Someone asked me a question last night that was much harder to answer than I expected it to be.

“So what’s your kink, Ginger?” he asked.

I like some kinky things, and I dislike others. I love fire. I dislike electricity. My feet are a crazy hot erogenous zone, and respond to all sorts of things. I enjoy thuddy impact; but I do like enduring stingy impact. I’m not a huge fan of rope, though I like being restrained and constricted. I love a struggle.

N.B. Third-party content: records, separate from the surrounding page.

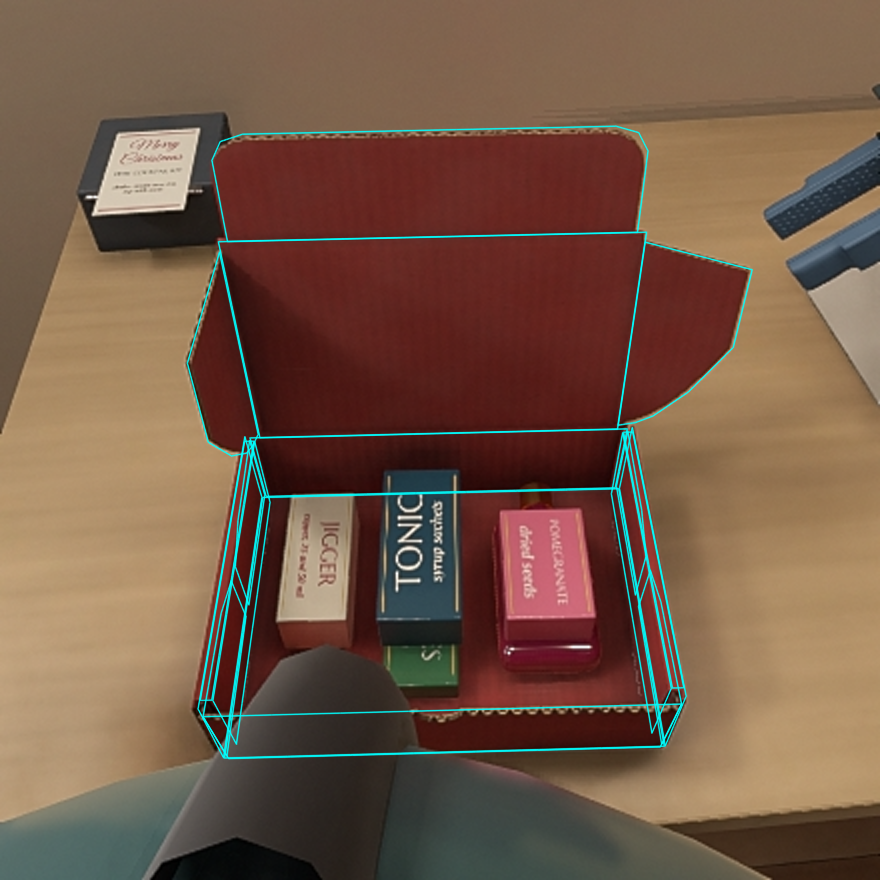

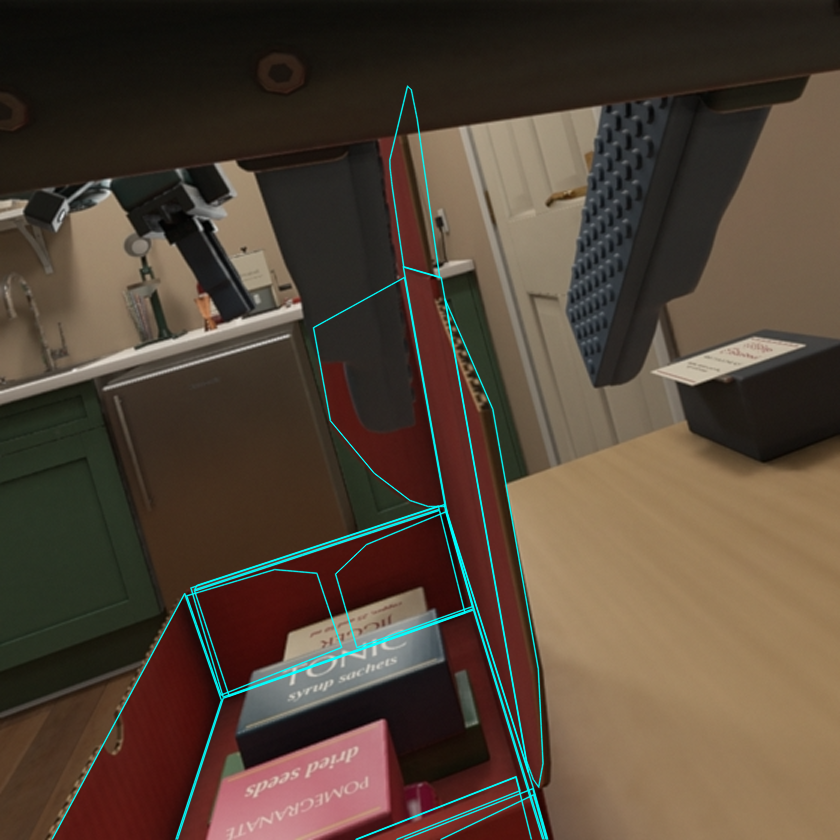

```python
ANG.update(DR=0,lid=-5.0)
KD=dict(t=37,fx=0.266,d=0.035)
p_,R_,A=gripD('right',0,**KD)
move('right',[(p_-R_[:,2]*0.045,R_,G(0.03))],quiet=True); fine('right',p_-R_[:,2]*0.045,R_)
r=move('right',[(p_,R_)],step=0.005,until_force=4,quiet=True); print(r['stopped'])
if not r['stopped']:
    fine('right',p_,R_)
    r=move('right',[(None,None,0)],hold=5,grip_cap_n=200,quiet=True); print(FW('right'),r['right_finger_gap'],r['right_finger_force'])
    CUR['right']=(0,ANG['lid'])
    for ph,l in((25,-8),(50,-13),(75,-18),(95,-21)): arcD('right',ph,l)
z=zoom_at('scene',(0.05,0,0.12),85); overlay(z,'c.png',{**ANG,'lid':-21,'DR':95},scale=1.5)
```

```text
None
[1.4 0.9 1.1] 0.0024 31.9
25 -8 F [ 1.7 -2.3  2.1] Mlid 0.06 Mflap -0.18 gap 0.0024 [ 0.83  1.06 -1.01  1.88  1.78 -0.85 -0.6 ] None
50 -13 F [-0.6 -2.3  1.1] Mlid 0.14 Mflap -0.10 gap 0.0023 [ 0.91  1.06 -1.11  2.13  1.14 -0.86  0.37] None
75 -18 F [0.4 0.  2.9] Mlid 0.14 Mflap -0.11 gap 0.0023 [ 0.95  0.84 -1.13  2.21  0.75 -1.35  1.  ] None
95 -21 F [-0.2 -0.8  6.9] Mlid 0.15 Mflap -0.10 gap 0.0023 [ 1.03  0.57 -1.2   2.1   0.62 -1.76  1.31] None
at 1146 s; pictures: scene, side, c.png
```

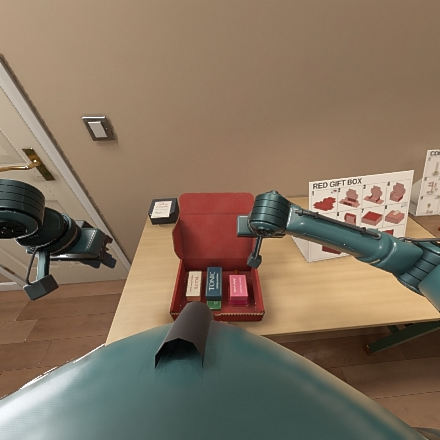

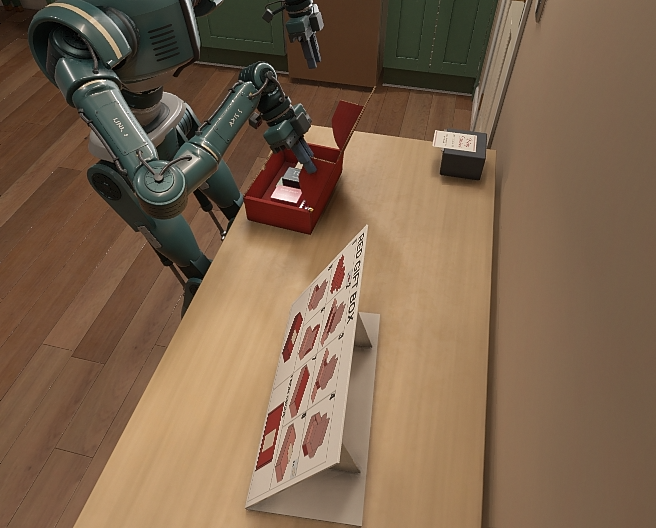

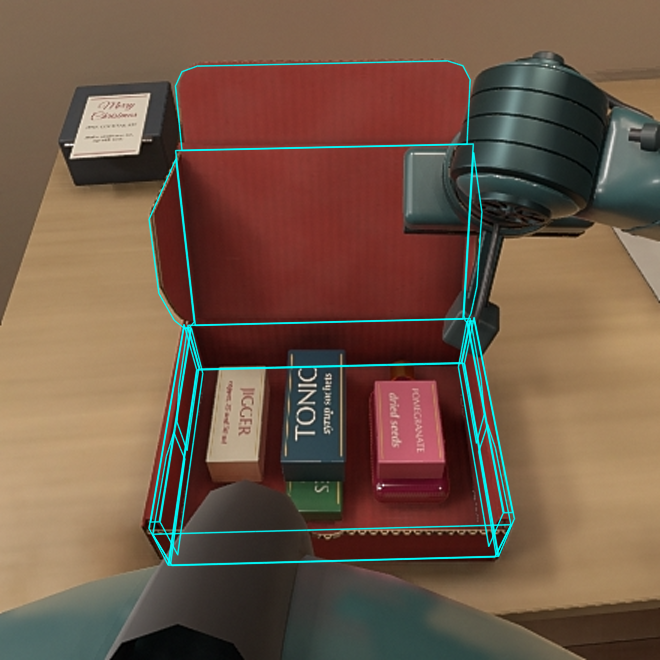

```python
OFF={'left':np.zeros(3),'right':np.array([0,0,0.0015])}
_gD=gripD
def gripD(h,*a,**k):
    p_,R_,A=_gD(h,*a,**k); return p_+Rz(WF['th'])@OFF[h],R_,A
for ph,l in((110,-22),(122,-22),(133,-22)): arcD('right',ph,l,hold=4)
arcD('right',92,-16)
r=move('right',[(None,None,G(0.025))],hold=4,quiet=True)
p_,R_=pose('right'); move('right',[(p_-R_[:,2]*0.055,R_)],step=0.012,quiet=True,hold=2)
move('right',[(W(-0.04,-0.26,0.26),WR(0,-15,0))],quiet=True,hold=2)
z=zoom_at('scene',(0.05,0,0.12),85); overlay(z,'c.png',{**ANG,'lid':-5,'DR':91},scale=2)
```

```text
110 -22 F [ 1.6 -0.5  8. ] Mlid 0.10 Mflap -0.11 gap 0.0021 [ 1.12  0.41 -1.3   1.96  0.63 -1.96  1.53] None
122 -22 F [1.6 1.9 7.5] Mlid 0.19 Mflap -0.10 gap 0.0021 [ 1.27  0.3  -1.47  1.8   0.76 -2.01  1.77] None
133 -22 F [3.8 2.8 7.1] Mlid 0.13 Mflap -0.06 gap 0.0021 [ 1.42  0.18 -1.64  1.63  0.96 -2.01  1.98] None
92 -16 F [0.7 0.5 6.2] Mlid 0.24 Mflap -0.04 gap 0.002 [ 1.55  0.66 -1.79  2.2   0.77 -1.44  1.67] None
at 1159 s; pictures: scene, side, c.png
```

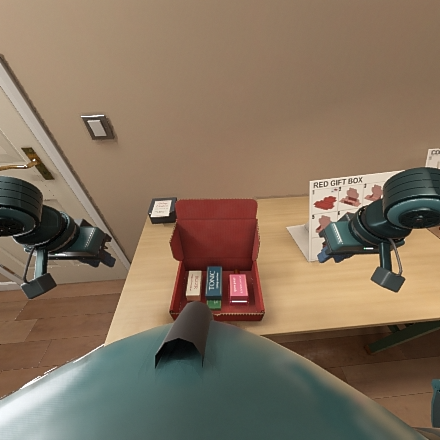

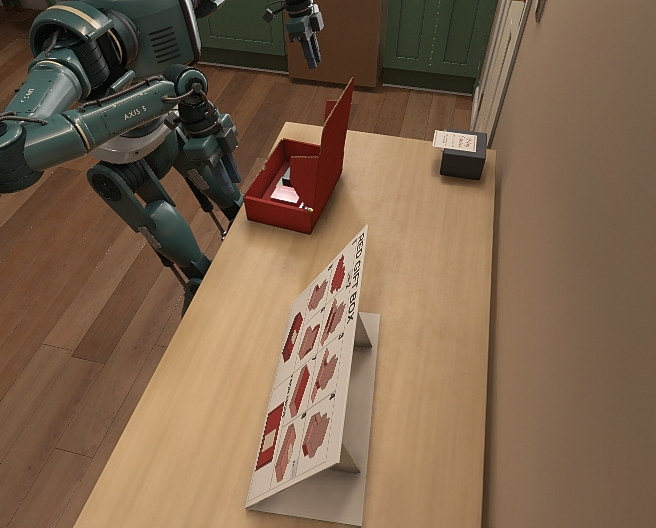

But that wasn’t really the question.

I’ve been thinking on this all morning. I’ve often said, that my favorite thing about the kink community is all the people I have the chance to meet and know, people I might not ever have crossed paths with in my day to day life, had I not found this circle of association. I love the diversity and range of personalities and experiences that I get to interact with; those connections, whether brief or ongoing, serve to teach me things about myself, and about who I am.

However.

In the end, my kink is not the people themselves. It’s the dance. It’s that energy exchange which occurs with each interaction. Ultimately, it’s finding those rare people who, somehow, I simply click with. I do not play with many people, and this is because that indefinable, positive energy connection is so very important to me. When that is present, I feel safe and strong and vulnerable and open, and for me, that is the absolute hottest thing in my world. It allows me to give myself over to the dynamic, and to let it be what it’s going to be. That connection, left unlabeled, lets the dynamic develop organically and I am free to give myself over to it, without predetermined expectations of role boundaries. I love the unknown aspect of that.

I adore allowing myself those infinite possibilities with each new person who crosses my path.

So the next time someone asks me, “What’s your kink, Ginger?” I’m just going to smile and say:

“This. This is my kink. You and me, and everything that comes next. Dance with me.”